Devin Booker led Phoenix with 38 points, Durant had 25 and Chris Paul had 16.
A big difference in Game 2 was Phoenix’s shooting. The Suns shot 58.8 percent from the field and 41.7 percent on their 3-pointers, significant improvements from 47.6 and 31.6 percent in Game 1.
The Suns got particularly hot late when the Clippers threatened to creep back into the game. With three minutes left and the Clippers within 6, Paul took a guarded midrange fadeaway with plenty of time on the shot clock. It didn’t look like the kind of shot Coach Monty Williams or the home fans might have chosen, but it was the kind of night where that shot went in.
The Suns are a team in particular need of a championship. The franchise joined the N.B.A. in the 1968-69 season and has made it to the finals three times: in 1976 with Paul Westphal and Alvan Adams, in 1993 with Charles Barkley, and two seasons ago with Booker and Paul. But Phoenix lost all three times it played for the title.
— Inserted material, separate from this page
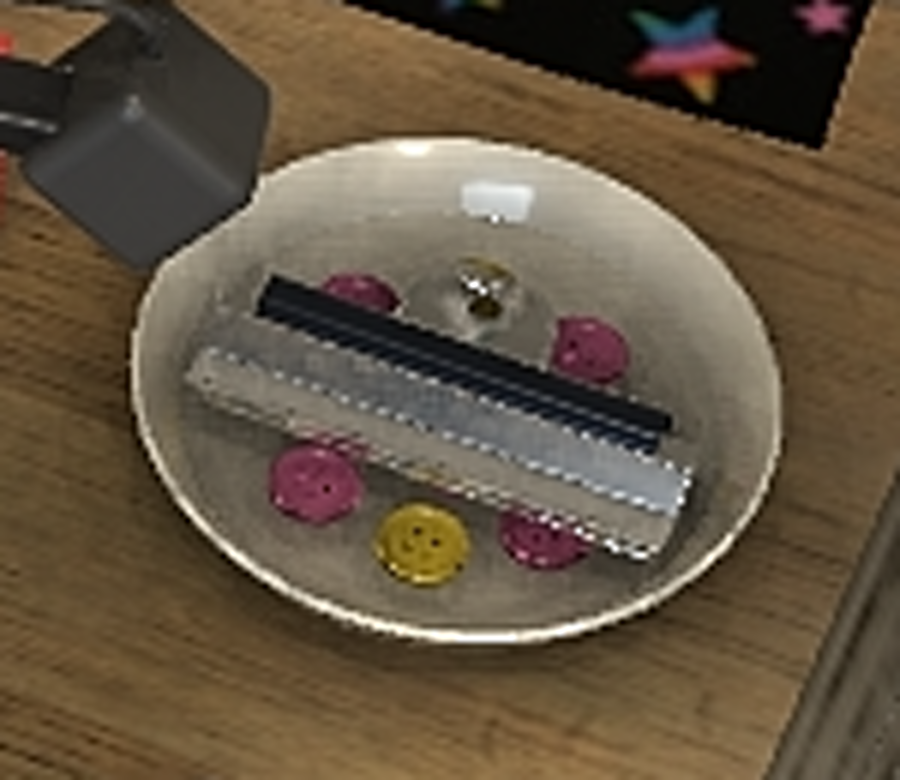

To take the next step, the team added Durant, and the move looked to be working as the Suns were 8-0 when he played in the regular season (he missed 18 other games, mostly because of an ankle injury). The Suns, though only a four seed, became a hot pick to win the title, and they remain the third favorite among most oddsmakers, behind only the Celtics and the Bucks of the East.
But after losing Game 1 against the Clippers at home, Game 2 became effectively a must win. Even now, the best-of-seven series is tied and heading to Los Angeles.
Williams admitted that he remains wary, particularly of Leonard, who had 31 points in Game 2. “Any time you can get the ball in your best player’s hands and space the floor well, it allows you the be more efficient,” he said. “That’s what they are doing with Kawhi. He gets it at the nail” — at the center of the free throw line — “it’s a tough place to double team.”